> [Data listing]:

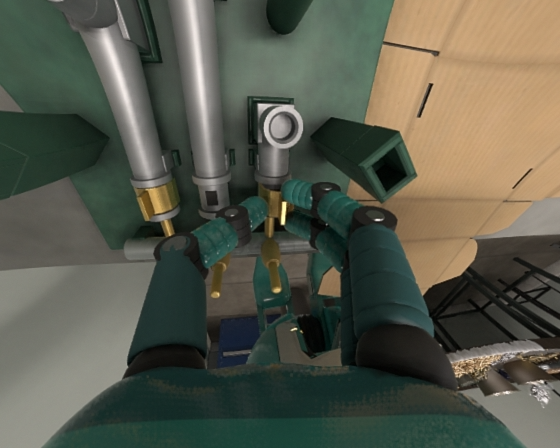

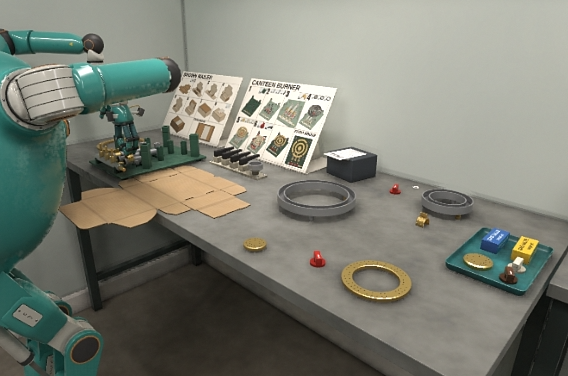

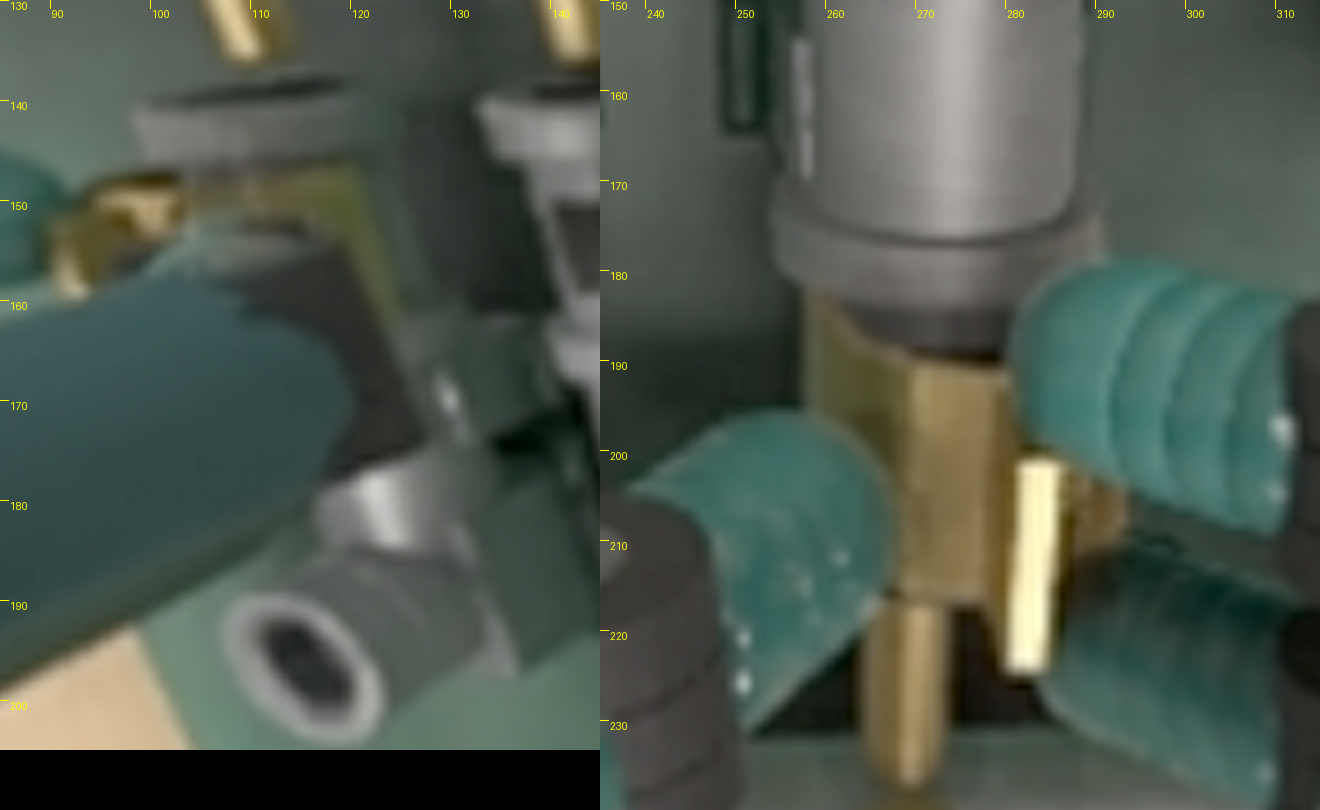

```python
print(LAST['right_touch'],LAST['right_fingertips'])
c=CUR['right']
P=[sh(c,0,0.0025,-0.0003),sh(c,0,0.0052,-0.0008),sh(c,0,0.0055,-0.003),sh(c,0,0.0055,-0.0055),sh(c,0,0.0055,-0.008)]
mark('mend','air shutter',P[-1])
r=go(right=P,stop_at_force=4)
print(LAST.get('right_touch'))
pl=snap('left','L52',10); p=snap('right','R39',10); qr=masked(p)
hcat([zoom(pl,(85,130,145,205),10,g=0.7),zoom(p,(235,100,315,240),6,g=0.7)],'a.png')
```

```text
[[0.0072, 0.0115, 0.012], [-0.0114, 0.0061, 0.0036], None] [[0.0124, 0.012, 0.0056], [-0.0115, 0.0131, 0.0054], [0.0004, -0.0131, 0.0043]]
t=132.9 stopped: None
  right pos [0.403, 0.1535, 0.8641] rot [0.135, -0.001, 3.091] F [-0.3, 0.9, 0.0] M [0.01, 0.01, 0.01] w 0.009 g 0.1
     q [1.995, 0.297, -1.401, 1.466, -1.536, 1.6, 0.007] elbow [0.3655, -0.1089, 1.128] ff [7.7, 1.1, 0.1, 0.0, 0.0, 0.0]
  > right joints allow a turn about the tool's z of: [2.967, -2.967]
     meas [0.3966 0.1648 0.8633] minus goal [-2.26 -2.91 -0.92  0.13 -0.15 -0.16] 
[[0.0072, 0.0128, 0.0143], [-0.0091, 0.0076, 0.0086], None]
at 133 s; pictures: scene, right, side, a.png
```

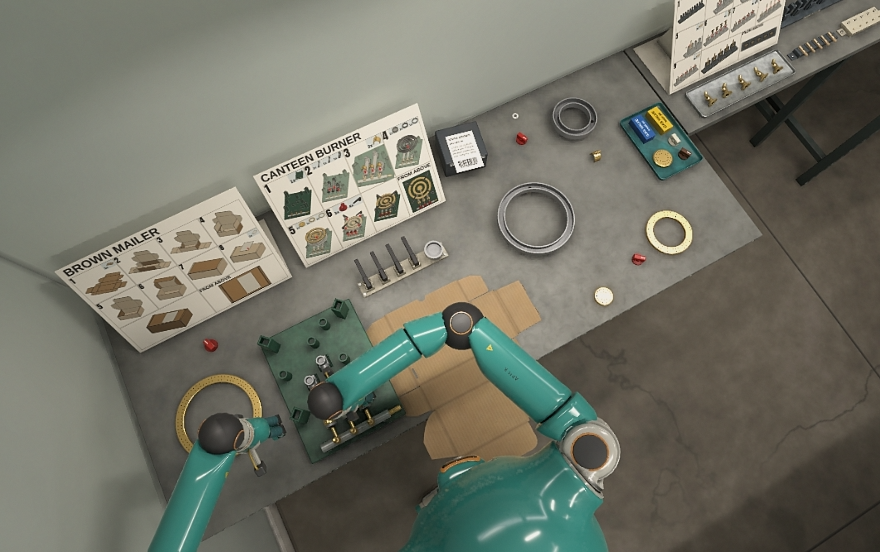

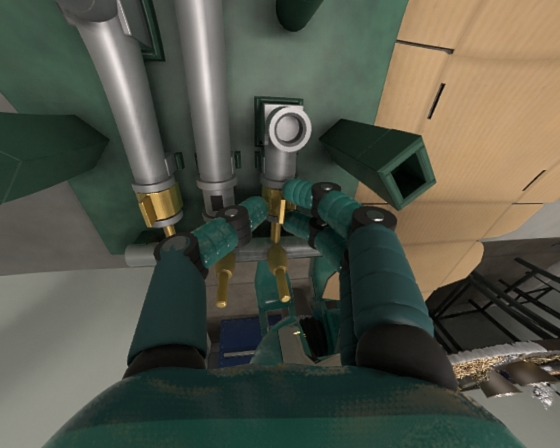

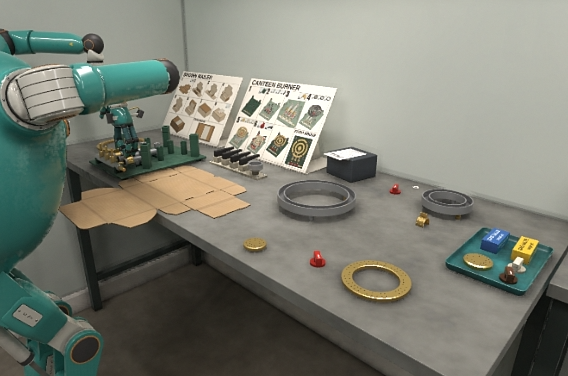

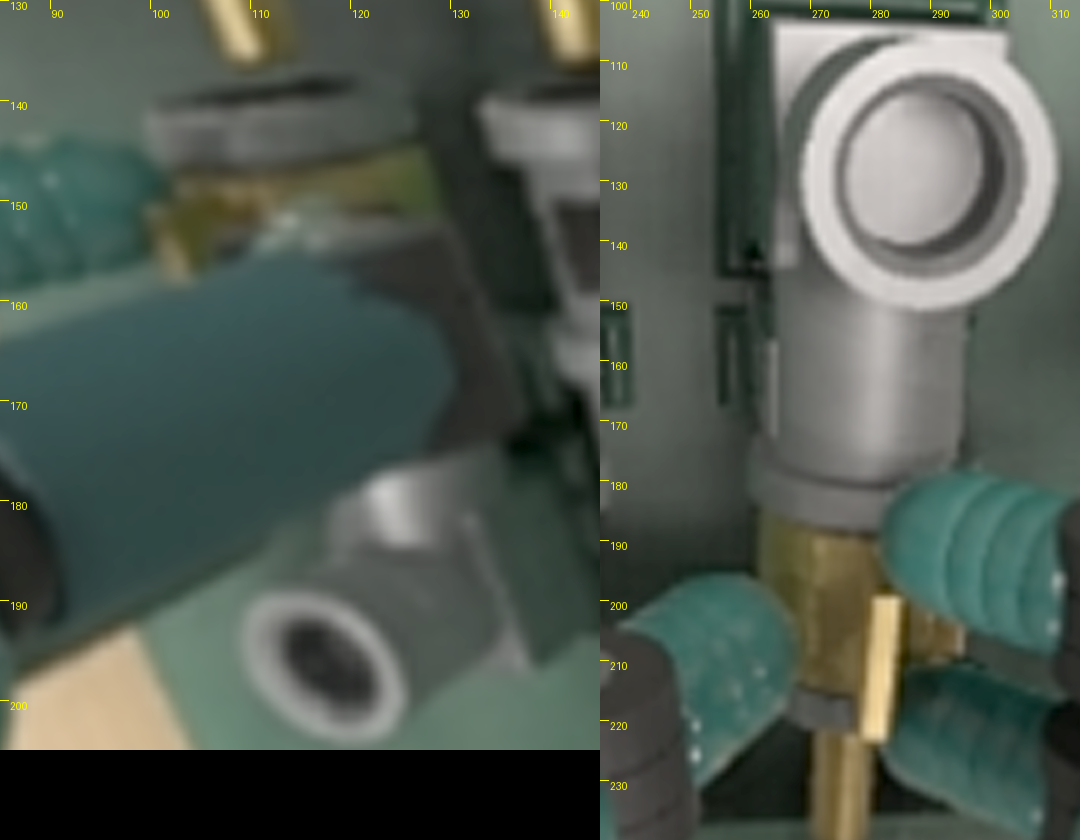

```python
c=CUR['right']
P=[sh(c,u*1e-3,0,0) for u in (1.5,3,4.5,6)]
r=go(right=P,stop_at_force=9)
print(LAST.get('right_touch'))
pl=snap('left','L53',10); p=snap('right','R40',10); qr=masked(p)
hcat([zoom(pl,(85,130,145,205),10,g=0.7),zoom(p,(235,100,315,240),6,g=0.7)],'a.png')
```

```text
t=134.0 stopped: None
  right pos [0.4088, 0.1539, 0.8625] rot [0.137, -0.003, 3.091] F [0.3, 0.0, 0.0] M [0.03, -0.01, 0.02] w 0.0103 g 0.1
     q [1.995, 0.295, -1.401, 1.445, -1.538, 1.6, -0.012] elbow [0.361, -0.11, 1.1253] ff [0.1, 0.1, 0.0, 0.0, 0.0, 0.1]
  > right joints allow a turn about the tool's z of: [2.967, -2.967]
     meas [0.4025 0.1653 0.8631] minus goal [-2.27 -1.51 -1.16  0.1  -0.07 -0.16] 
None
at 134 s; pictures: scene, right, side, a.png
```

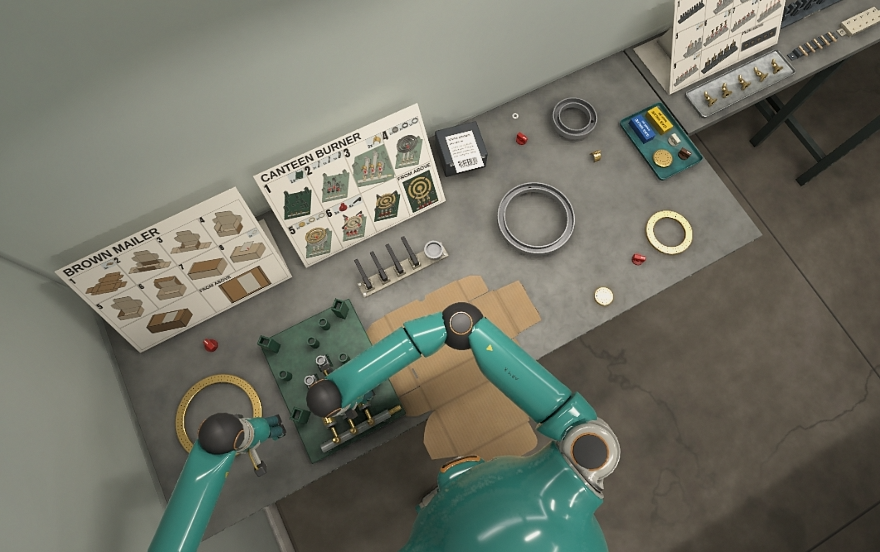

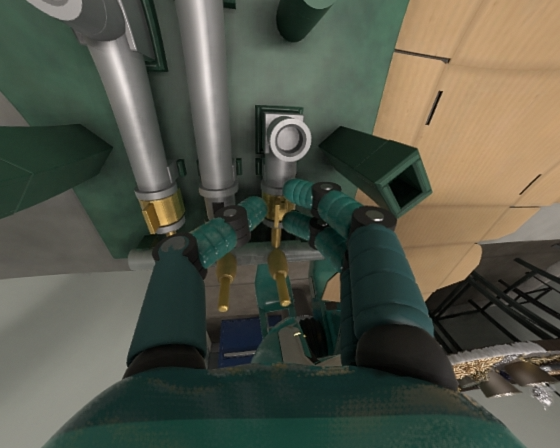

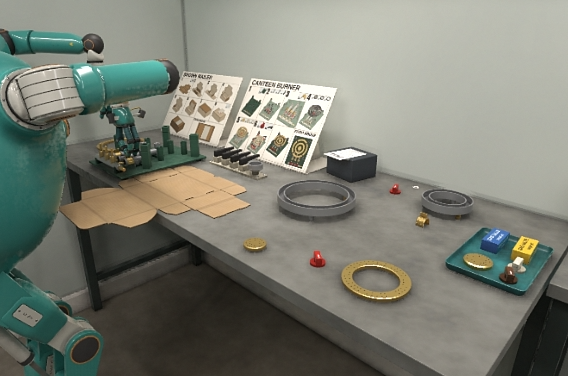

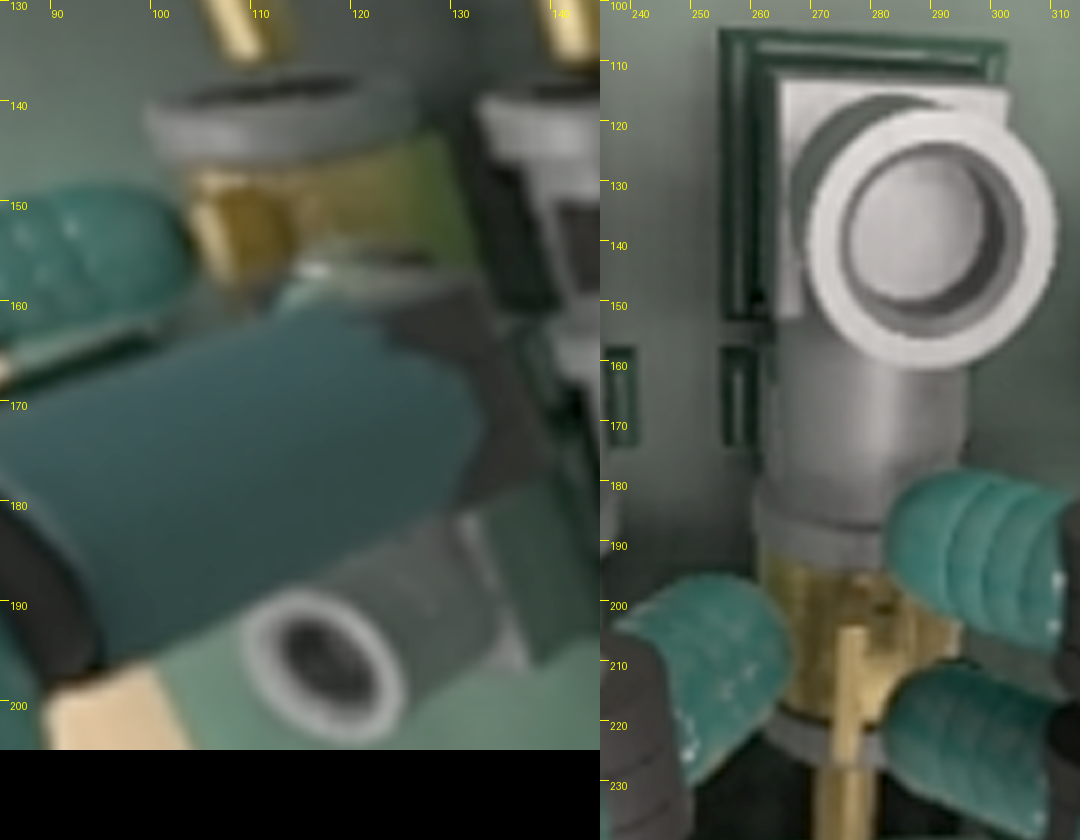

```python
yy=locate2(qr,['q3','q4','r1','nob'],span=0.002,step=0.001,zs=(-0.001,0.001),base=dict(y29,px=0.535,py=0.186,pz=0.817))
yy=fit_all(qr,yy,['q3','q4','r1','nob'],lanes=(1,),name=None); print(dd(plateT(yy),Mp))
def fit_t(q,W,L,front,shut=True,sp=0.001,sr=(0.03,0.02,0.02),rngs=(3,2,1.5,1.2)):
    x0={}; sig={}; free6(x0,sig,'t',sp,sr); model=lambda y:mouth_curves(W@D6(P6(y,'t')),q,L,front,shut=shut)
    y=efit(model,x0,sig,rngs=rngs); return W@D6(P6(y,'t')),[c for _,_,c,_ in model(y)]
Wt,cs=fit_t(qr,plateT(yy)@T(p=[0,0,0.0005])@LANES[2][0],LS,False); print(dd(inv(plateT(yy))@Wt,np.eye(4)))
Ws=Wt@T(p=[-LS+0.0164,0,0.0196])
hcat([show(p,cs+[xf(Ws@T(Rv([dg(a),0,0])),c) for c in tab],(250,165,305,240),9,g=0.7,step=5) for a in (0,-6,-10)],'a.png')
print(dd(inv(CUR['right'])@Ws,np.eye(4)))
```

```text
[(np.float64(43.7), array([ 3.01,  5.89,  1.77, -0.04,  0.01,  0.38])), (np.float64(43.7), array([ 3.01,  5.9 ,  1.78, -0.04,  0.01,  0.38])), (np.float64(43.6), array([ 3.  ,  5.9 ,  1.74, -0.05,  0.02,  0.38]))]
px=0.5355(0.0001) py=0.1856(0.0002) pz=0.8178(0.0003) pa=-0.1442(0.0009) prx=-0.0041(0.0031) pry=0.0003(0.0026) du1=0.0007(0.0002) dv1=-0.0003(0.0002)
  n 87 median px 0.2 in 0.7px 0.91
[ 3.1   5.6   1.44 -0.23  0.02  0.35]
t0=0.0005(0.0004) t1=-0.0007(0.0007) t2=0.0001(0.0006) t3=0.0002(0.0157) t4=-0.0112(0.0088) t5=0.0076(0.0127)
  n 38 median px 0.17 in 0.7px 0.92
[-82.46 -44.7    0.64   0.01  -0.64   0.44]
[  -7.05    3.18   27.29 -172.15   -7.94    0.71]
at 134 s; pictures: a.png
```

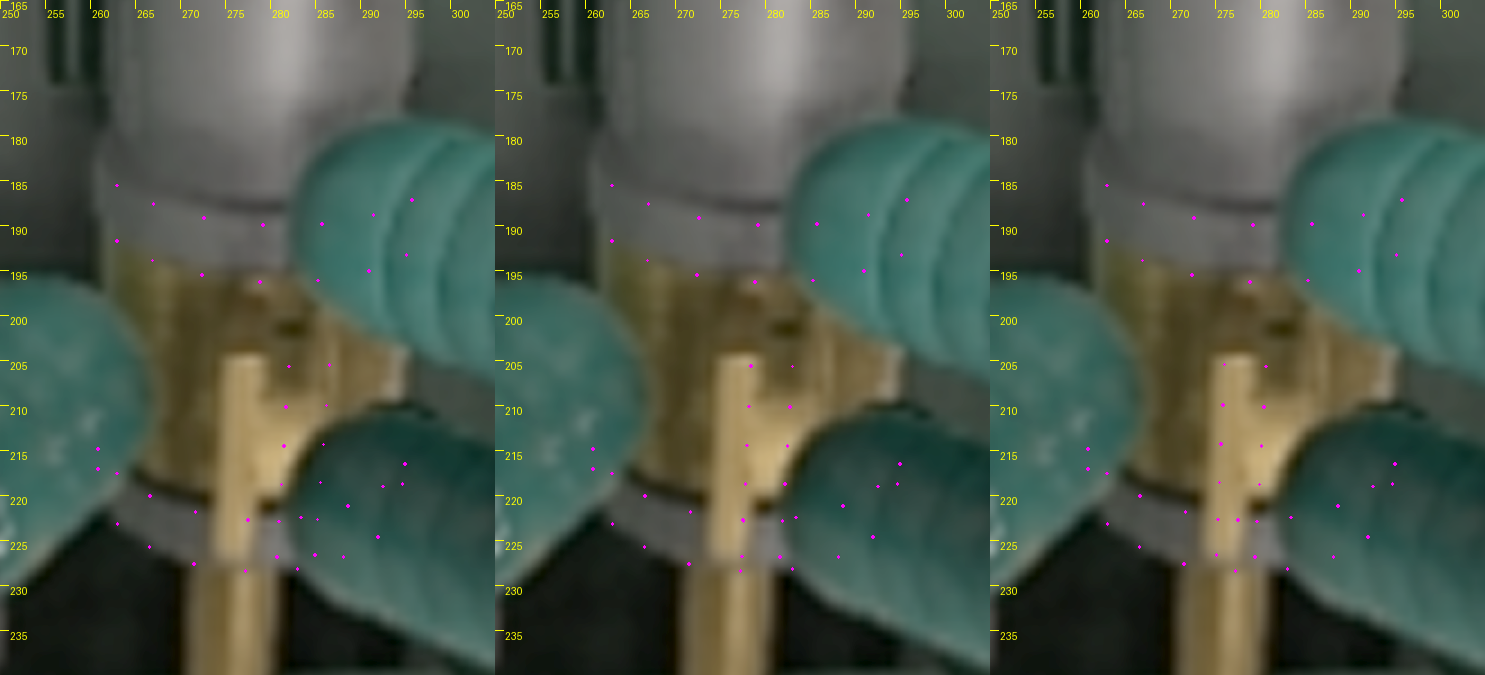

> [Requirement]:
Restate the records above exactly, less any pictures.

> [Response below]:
```python
print(LAST['right_touch'],LAST['right_fingertips'])
c=CUR['right']
P=[sh(c,0,0.0025,-0.0003),sh(c,0,0.0052,-0.0008),sh(c,0,0.0055,-0.003),sh(c,0,0.0055,-0.0055),sh(c,0,0.0055,-0.008)]
mark('mend','air shutter',P[-1])
r=go(right=P,stop_at_force=4)
print(LAST.get('right_touch'))
pl=snap('left','L52',10); p=snap('right','R39',10); qr=masked(p)
hcat([zoom(pl,(85,130,145,205),10,g=0.7),zoom(p,(235,100,315,240),6,g=0.7)],'a.png')
```

```text
[[0.0072, 0.0115, 0.012], [-0.0114, 0.0061, 0.0036], None] [[0.0124, 0.012, 0.0056], [-0.0115, 0.0131, 0.0054], [0.0004, -0.0131, 0.0043]]
t=132.9 stopped: None
  right pos [0.403, 0.1535, 0.8641] rot [0.135, -0.001, 3.091] F [-0.3, 0.9, 0.0] M [0.01, 0.01, 0.01] w 0.009 g 0.1
     q [1.995, 0.297, -1.401, 1.466, -1.536, 1.6, 0.007] elbow [0.3655, -0.1089, 1.128] ff [7.7, 1.1, 0.1, 0.0, 0.0, 0.0]
  > right joints allow a turn about the tool's z of: [2.967, -2.967]
     meas [0.3966 0.1648 0.8633] minus goal [-2.26 -2.91 -0.92  0.13 -0.15 -0.16] 
[[0.0072, 0.0128, 0.0143], [-0.0091, 0.0076, 0.0086], None]
at 133 s; pictures: scene, right, side, a.png
```





```python
c=CUR['right']
P=[sh(c,u*1e-3,0,0) for u in (1.5,3,4.5,6)]
r=go(right=P,stop_at_force=9)
print(LAST.get('right_touch'))
pl=snap('left','L53',10); p=snap('right','R40',10); qr=masked(p)
hcat([zoom(pl,(85,130,145,205),10,g=0.7),zoom(p,(235,100,315,240),6,g=0.7)],'a.png')
```

```text
t=134.0 stopped: None
  right pos [0.4088, 0.1539, 0.8625] rot [0.137, -0.003, 3.091] F [0.3, 0.0, 0.0] M [0.03, -0.01, 0.02] w 0.0103 g 0.1
     q [1.995, 0.295, -1.401, 1.445, -1.538, 1.6, -0.012] elbow [0.361, -0.11, 1.1253] ff [0.1, 0.1, 0.0, 0.0, 0.0, 0.1]
  > right joints allow a turn about the tool's z of: [2.967, -2.967]
     meas [0.4025 0.1653 0.8631] minus goal [-2.27 -1.51 -1.16  0.1  -0.07 -0.16] 
None
at 134 s; pictures: scene, right, side, a.png
```





```python
yy=locate2(qr,['q3','q4','r1','nob'],span=0.002,step=0.001,zs=(-0.001,0.001),base=dict(y29,px=0.535,py=0.186,pz=0.817))
yy=fit_all(qr,yy,['q3','q4','r1','nob'],lanes=(1,),name=None); print(dd(plateT(yy),Mp))
def fit_t(q,W,L,front,shut=True,sp=0.001,sr=(0.03,0.02,0.02),rngs=(3,2,1.5,1.2)):
    x0={}; sig={}; free6(x0,sig,'t',sp,sr); model=lambda y:mouth_curves(W@D6(P6(y,'t')),q,L,front,shut=shut)
    y=efit(model,x0,sig,rngs=rngs); return W@D6(P6(y,'t')),[c for _,_,c,_ in model(y)]
Wt,cs=fit_t(qr,plateT(yy)@T(p=[0,0,0.0005])@LANES[2][0],LS,False); print(dd(inv(plateT(yy))@Wt,np.eye(4)))
Ws=Wt@T(p=[-LS+0.0164,0,0.0196])
hcat([show(p,cs+[xf(Ws@T(Rv([dg(a),0,0])),c) for c in tab],(250,165,305,240),9,g=0.7,step=5) for a in (0,-6,-10)],'a.png')
print(dd(inv(CUR['right'])@Ws,np.eye(4)))
```

```text
[(np.float64(43.7), array([ 3.01,  5.89,  1.77, -0.04,  0.01,  0.38])), (np.float64(43.7), array([ 3.01,  5.9 ,  1.78, -0.04,  0.01,  0.38])), (np.float64(43.6), array([ 3.  ,  5.9 ,  1.74, -0.05,  0.02,  0.38]))]
px=0.5355(0.0001) py=0.1856(0.0002) pz=0.8178(0.0003) pa=-0.1442(0.0009) prx=-0.0041(0.0031) pry=0.0003(0.0026) du1=0.0007(0.0002) dv1=-0.0003(0.0002)
  n 87 median px 0.2 in 0.7px 0.91
[ 3.1   5.6   1.44 -0.23  0.02  0.35]
t0=0.0005(0.0004) t1=-0.0007(0.0007) t2=0.0001(0.0006) t3=0.0002(0.0157) t4=-0.0112(0.0088) t5=0.0076(0.0127)
  n 38 median px 0.17 in 0.7px 0.92
[-82.46 -44.7    0.64   0.01  -0.64   0.44]
[  -7.05    3.18   27.29 -172.15   -7.94    0.71]
at 134 s; pictures: a.png
```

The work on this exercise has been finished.